Tuesday, February 5, 2008

By Frank Kardasz and Richard R. Whidden Jr.

Undercover on-line activities conducted by law enforcement officers using the Internet are important
towards capturing Internet sexual predators and traffickers of child pornography. Undercover
investigators painstakingly labor to establish believable fictitious personas during on-line
investigations. Sometimes the personas are maintained for long periods of time. Publicizing details of
undercover identities and divulging undercover on-line investigative techniques can be detrimental to
ongoing investigations.

Deciding whether or not information about undercover operations should be publicized is sometimes
a subject of debate among law enforcement professionals. When deciding whether or not to reveal
undercover Internet investigations to the media, administrators and media relations personnel should
consider the following questions:

 Question: Does publicity of undercover Internet activities help educate good citizens and raise
public awareness regarding Internet crime?

    Answer: Yes, however alternative educational activities will have the same impact without
    damaging law enforcement operations (1). Internet Safety seminars can be conducted without
    discussing discuss specific undercover tactics.

 Question: Does publicizing undercover Internet activities have a deterrent effect on potential
offenders?

    Answer: Probably not. Some studies indicate that sexual predators are undeterred by any
    treatment or warning.

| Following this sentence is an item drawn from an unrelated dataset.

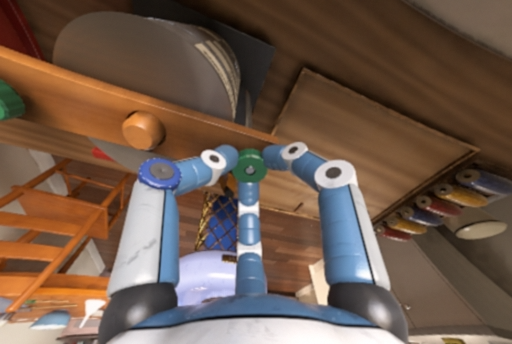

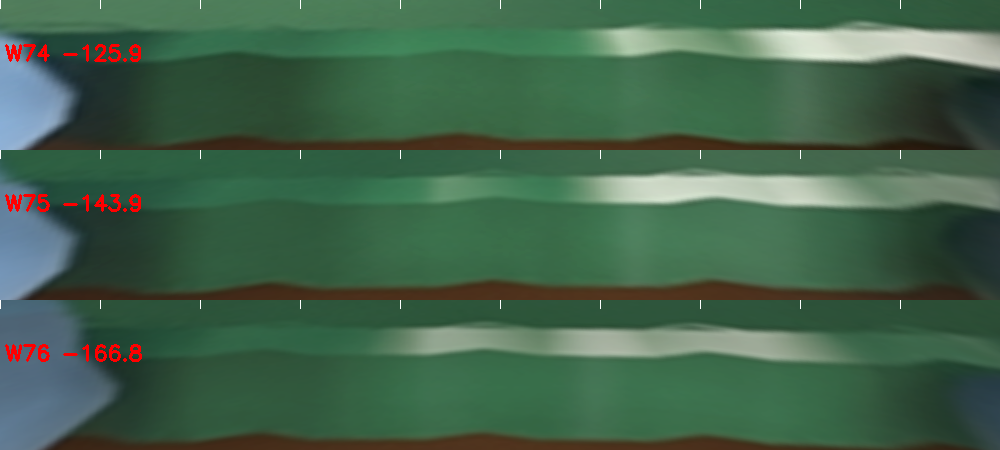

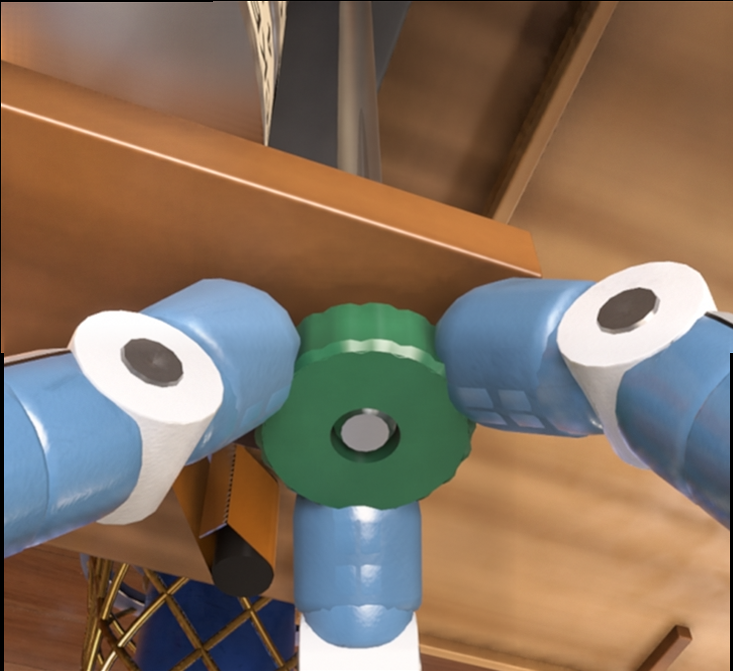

Their sexual attractions are similar in strength to the attraction to drugs
    by addicts, with even less promise of eventual change and rehabilitation (2).

    Example Case:
    An Arizona Internet predator postponed his planned sexual encounter because he had seen a
    media report of an arrest in a nearby jurisdiction. He never canceled the meeting, only
    postponed it. The media reports only protracted and delayed the investigation. The report did
    not prevent the crime, it only delayed and temporarily frustrated the investigation.

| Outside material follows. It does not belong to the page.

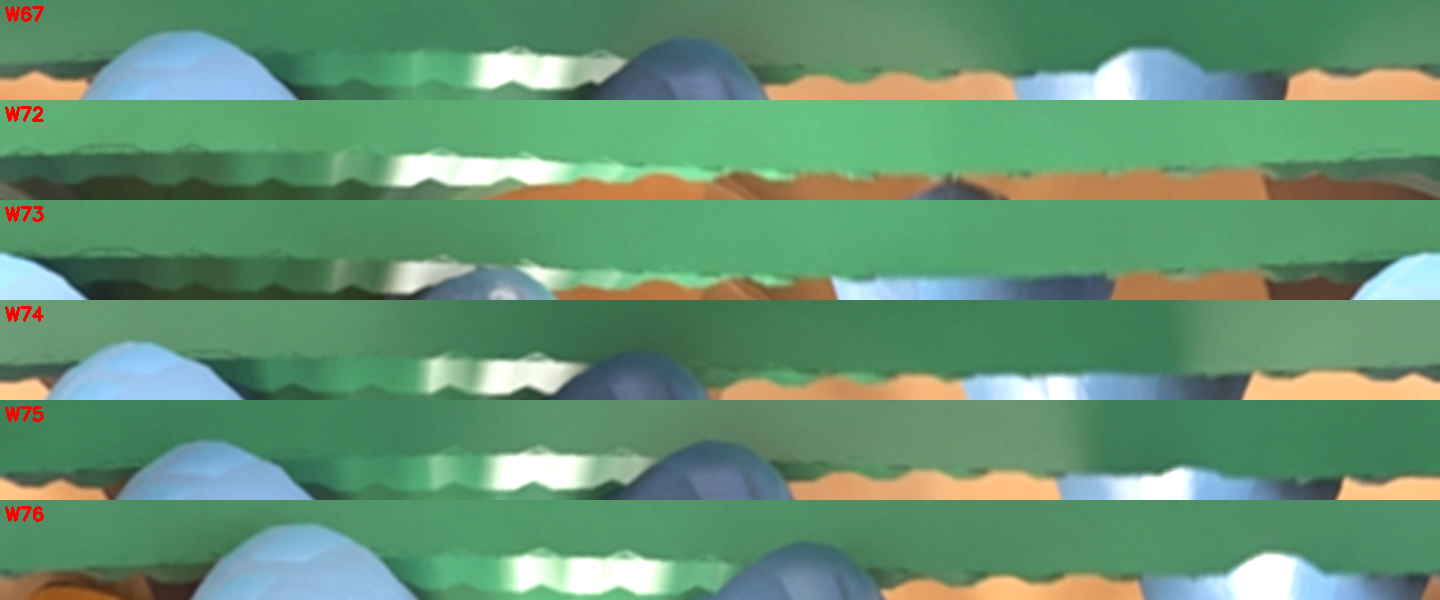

    Media exposure is sometimes frustrating when a planned arrest is imminent and investigators
    have carefully organized a safe operation only to be delayed and then required to re-organize
    later. When an undercover Internet operation is exposed in one jurisdiction, those who
    publicize it may be unwittingly impacting an ongoing investigation in another jurisdiction.

    Example Case:
    Using e-mail, one British predator sent the actual wording from the Arizona State law to his
    young intended victim in Arizona . Along with the wording from the law he stated in his e-mail,
    "We have to be careful because I can get in trouble." His demonstrated knowledge of the law
    did not deter him. He traveled from the United Kingdom intending to meet the victim for sex but
    was arrested instead. His arrest received media attention, but undercover investigative
    techniques did not. And after his release from jail he again attempted to contact the victim.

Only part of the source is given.